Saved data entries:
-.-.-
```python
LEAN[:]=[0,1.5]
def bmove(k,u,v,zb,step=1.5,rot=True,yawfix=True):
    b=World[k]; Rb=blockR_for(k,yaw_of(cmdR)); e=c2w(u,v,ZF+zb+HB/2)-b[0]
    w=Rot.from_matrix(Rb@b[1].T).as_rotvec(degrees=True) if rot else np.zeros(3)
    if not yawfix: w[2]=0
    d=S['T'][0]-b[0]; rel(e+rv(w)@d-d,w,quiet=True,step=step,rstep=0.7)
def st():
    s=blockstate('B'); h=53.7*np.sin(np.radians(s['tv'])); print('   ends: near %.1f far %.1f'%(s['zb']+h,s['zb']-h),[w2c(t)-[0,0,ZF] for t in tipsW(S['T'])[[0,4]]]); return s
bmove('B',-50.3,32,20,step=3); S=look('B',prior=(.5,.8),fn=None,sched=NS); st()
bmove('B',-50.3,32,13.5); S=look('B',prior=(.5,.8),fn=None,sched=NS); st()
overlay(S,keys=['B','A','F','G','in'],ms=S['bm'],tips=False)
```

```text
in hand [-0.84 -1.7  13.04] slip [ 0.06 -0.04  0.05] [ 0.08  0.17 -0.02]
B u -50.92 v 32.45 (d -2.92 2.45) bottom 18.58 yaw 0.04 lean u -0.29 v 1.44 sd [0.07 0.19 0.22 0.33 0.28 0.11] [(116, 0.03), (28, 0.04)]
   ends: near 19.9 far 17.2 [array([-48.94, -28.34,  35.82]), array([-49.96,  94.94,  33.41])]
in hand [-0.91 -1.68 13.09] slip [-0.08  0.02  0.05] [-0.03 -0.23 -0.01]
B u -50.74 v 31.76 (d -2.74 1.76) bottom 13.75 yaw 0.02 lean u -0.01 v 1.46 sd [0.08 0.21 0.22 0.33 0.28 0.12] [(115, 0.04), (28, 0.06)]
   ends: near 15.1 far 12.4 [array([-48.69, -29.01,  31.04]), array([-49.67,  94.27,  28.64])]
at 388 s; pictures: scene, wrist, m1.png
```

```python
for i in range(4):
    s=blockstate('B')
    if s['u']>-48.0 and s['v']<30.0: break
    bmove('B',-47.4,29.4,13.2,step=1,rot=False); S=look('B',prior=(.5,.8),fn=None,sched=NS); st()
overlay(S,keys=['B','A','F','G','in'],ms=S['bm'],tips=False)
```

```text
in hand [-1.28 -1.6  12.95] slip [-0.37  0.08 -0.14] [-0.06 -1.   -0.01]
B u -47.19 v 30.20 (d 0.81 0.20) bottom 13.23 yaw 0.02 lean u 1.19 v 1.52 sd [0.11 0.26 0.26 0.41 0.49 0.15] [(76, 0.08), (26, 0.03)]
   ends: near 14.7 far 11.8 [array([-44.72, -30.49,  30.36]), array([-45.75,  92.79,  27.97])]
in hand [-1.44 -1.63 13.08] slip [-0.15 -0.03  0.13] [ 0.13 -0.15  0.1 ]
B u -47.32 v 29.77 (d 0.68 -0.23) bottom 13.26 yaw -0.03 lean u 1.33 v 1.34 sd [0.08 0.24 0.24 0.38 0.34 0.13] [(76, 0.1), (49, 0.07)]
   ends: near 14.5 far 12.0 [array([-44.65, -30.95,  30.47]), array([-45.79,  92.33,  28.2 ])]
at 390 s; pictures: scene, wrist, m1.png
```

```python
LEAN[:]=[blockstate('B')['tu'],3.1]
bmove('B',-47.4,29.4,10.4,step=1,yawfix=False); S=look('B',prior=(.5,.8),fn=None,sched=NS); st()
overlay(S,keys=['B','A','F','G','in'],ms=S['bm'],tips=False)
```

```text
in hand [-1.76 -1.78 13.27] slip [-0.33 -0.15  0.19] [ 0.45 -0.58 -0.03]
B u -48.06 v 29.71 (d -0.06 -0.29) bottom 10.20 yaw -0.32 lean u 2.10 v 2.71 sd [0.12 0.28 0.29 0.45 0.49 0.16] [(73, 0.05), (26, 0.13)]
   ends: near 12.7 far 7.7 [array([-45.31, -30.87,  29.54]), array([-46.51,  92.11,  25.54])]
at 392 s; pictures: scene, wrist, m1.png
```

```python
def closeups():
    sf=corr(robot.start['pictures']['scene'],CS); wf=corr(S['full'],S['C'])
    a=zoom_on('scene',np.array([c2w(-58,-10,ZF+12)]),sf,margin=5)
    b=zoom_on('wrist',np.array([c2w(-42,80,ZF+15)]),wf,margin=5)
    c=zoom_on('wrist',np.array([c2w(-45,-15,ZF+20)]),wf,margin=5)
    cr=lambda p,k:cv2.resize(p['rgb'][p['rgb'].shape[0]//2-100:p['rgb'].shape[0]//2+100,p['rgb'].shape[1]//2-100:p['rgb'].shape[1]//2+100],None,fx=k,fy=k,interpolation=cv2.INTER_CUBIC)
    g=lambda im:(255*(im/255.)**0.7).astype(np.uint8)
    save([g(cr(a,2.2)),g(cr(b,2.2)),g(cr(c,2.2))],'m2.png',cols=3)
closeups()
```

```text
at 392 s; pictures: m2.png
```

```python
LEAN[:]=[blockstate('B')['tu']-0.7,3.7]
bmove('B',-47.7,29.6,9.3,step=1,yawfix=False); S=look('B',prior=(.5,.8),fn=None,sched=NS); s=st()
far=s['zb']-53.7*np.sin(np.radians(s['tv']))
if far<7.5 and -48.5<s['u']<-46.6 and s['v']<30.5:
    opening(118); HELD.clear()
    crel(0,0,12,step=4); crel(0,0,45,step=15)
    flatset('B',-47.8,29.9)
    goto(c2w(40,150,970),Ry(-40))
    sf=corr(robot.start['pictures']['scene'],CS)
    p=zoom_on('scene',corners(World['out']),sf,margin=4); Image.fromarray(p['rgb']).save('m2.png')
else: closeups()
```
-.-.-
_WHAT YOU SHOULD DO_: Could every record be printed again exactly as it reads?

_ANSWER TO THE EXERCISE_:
```python
LEAN[:]=[0,1.5]
def bmove(k,u,v,zb,step=1.5,rot=True,yawfix=True):
    b=World[k]; Rb=blockR_for(k,yaw_of(cmdR)); e=c2w(u,v,ZF+zb+HB/2)-b[0]
    w=Rot.from_matrix(Rb@b[1].T).as_rotvec(degrees=True) if rot else np.zeros(3)
    if not yawfix: w[2]=0
    d=S['T'][0]-b[0]; rel(e+rv(w)@d-d,w,quiet=True,step=step,rstep=0.7)
def st():
    s=blockstate('B'); h=53.7*np.sin(np.radians(s['tv'])); print('   ends: near %.1f far %.1f'%(s['zb']+h,s['zb']-h),[w2c(t)-[0,0,ZF] for t in tipsW(S['T'])[[0,4]]]); return s
bmove('B',-50.3,32,20,step=3); S=look('B',prior=(.5,.8),fn=None,sched=NS); st()
bmove('B',-50.3,32,13.5); S=look('B',prior=(.5,.8),fn=None,sched=NS); st()
overlay(S,keys=['B','A','F','G','in'],ms=S['bm'],tips=False)
```

```text
in hand [-0.84 -1.7  13.04] slip [ 0.06 -0.04  0.05] [ 0.08  0.17 -0.02]
B u -50.92 v 32.45 (d -2.92 2.45) bottom 18.58 yaw 0.04 lean u -0.29 v 1.44 sd [0.07 0.19 0.22 0.33 0.28 0.11] [(116, 0.03), (28, 0.04)]
   ends: near 19.9 far 17.2 [array([-48.94, -28.34,  35.82]), array([-49.96,  94.94,  33.41])]
in hand [-0.91 -1.68 13.09] slip [-0.08  0.02  0.05] [-0.03 -0.23 -0.01]
B u -50.74 v 31.76 (d -2.74 1.76) bottom 13.75 yaw 0.02 lean u -0.01 v 1.46 sd [0.08 0.21 0.22 0.33 0.28 0.12] [(115, 0.04), (28, 0.06)]
   ends: near 15.1 far 12.4 [array([-48.69, -29.01,  31.04]), array([-49.67,  94.27,  28.64])]
at 388 s; pictures: scene, wrist, m1.png
```

```python
for i in range(4):
    s=blockstate('B')
    if s['u']>-48.0 and s['v']<30.0: break
    bmove('B',-47.4,29.4,13.2,step=1,rot=False); S=look('B',prior=(.5,.8),fn=None,sched=NS); st()
overlay(S,keys=['B','A','F','G','in'],ms=S['bm'],tips=False)
```

```text
in hand [-1.28 -1.6  12.95] slip [-0.37  0.08 -0.14] [-0.06 -1.   -0.01]
B u -47.19 v 30.20 (d 0.81 0.20) bottom 13.23 yaw 0.02 lean u 1.19 v 1.52 sd [0.11 0.26 0.26 0.41 0.49 0.15] [(76, 0.08), (26, 0.03)]
   ends: near 14.7 far 11.8 [array([-44.72, -30.49,  30.36]), array([-45.75,  92.79,  27.97])]
in hand [-1.44 -1.63 13.08] slip [-0.15 -0.03  0.13] [ 0.13 -0.15  0.1 ]
B u -47.32 v 29.77 (d 0.68 -0.23) bottom 13.26 yaw -0.03 lean u 1.33 v 1.34 sd [0.08 0.24 0.24 0.38 0.34 0.13] [(76, 0.1), (49, 0.07)]
   ends: near 14.5 far 12.0 [array([-44.65, -30.95,  30.47]), array([-45.79,  92.33,  28.2 ])]
at 390 s; pictures: scene, wrist, m1.png
```

```python
LEAN[:]=[blockstate('B')['tu'],3.1]
bmove('B',-47.4,29.4,10.4,step=1,yawfix=False); S=look('B',prior=(.5,.8),fn=None,sched=NS); st()
overlay(S,keys=['B','A','F','G','in'],ms=S['bm'],tips=False)
```

```text
in hand [-1.76 -1.78 13.27] slip [-0.33 -0.15  0.19] [ 0.45 -0.58 -0.03]
B u -48.06 v 29.71 (d -0.06 -0.29) bottom 10.20 yaw -0.32 lean u 2.10 v 2.71 sd [0.12 0.28 0.29 0.45 0.49 0.16] [(73, 0.05), (26, 0.13)]
   ends: near 12.7 far 7.7 [array([-45.31, -30.87,  29.54]), array([-46.51,  92.11,  25.54])]
at 392 s; pictures: scene, wrist, m1.png
```

```python
def closeups():
    sf=corr(robot.start['pictures']['scene'],CS); wf=corr(S['full'],S['C'])
    a=zoom_on('scene',np.array([c2w(-58,-10,ZF+12)]),sf,margin=5)
    b=zoom_on('wrist',np.array([c2w(-42,80,ZF+15)]),wf,margin=5)
    c=zoom_on('wrist',np.array([c2w(-45,-15,ZF+20)]),wf,margin=5)
    cr=lambda p,k:cv2.resize(p['rgb'][p['rgb'].shape[0]//2-100:p['rgb'].shape[0]//2+100,p['rgb'].shape[1]//2-100:p['rgb'].shape[1]//2+100],None,fx=k,fy=k,interpolation=cv2.INTER_CUBIC)
    g=lambda im:(255*(im/255.)**0.7).astype(np.uint8)
    save([g(cr(a,2.2)),g(cr(b,2.2)),g(cr(c,2.2))],'m2.png',cols=3)
closeups()
```

```text
at 392 s; pictures: m2.png
```

```python
LEAN[:]=[blockstate('B')['tu']-0.7,3.7]
bmove('B',-47.7,29.6,9.3,step=1,yawfix=False); S=look('B',prior=(.5,.8),fn=None,sched=NS); s=st()
far=s['zb']-53.7*np.sin(np.radians(s['tv']))
if far<7.5 and -48.5<s['u']<-46.6 and s['v']<30.5:
    opening(118); HELD.clear()
    crel(0,0,12,step=4); crel(0,0,45,step=15)
    flatset('B',-47.8,29.9)
    goto(c2w(40,150,970),Ry(-40))
    sf=corr(robot.start['pictures']['scene'],CS)
    p=zoom_on('scene',corners(World['out']),sf,margin=4); Image.fromarray(p['rgb']).save('m2.png')
else: closeups()
```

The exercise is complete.